The big one would be an aspirational purchase, especially for the teen crown. The slow processor and big screen are not a great combo, however. As far as I can tell the CPU is a dual-core Snapdragon – but it’s a fairly old chip, and replaced two years ago with newer gen processors, which have themselves since been replaced. That, and the limited RAM (400MB) leave you horsepowerless when you need it. Bump up the RAM and this phone could be a decent contender.
The small ones are cheap and cheerful, and fine on the entry level. They’re going to clobber the lower end of the big brands’ ranges.
The no-name phone brands need to do a better job of sorting out bugs and improving the UX, or there seems little reason to not get the (probably identical) hardware directly from Huawei or ZTE. But if the no-names can bring these things to market at rock bottom prices, there will be a clueless or moneyless customer base.
This customer base wants smartphones, needs smartphones. The writing is already on the wall for feature phones as a dinosaur tech, even in poor communities (You only have to look at Safaricom Kenya’s decision to cut sales of feature phones to see that ).

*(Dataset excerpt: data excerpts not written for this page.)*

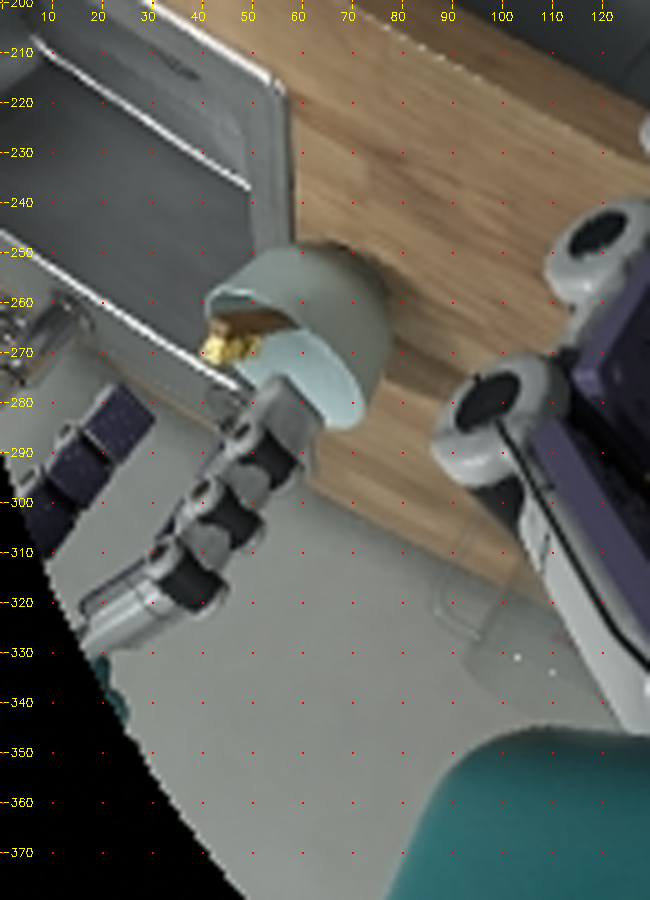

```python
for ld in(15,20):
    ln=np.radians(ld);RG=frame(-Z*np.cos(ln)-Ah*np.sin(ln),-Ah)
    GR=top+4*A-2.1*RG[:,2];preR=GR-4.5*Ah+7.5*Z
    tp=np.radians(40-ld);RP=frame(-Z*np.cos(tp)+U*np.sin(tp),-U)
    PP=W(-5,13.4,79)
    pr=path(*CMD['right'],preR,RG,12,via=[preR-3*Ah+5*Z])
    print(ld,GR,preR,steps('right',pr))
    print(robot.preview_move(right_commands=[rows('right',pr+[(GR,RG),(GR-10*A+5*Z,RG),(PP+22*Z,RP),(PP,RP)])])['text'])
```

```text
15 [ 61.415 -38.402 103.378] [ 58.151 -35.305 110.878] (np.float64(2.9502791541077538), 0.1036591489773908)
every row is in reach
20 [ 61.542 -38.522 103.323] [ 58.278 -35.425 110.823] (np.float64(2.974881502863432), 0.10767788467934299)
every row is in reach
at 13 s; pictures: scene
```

And now we throw in another factor, a big one, that may help them grow some real legs in the market.
Open source, and open community.
A large user base of Android phones, and especially cheapie Android phones, has created a large userbase that does tweaks, fixes, and mods firmware (Cyanogen FTW!)
If this community grows and organises, this stuff could become major – the cheapie phone hardware is fine, it’s the shitty software. And the crowd could solve this… or spawn an industry of phone hackers. Just think how it would drive hard tech skills in poor communities that will be less at the mercy of the Mobile Phone Industrial Complex.
All the up-sides of cheap, commodity hardware and the latest, latest tech that open source (or hacked) software can provide. Beige Box smartphones, anyone?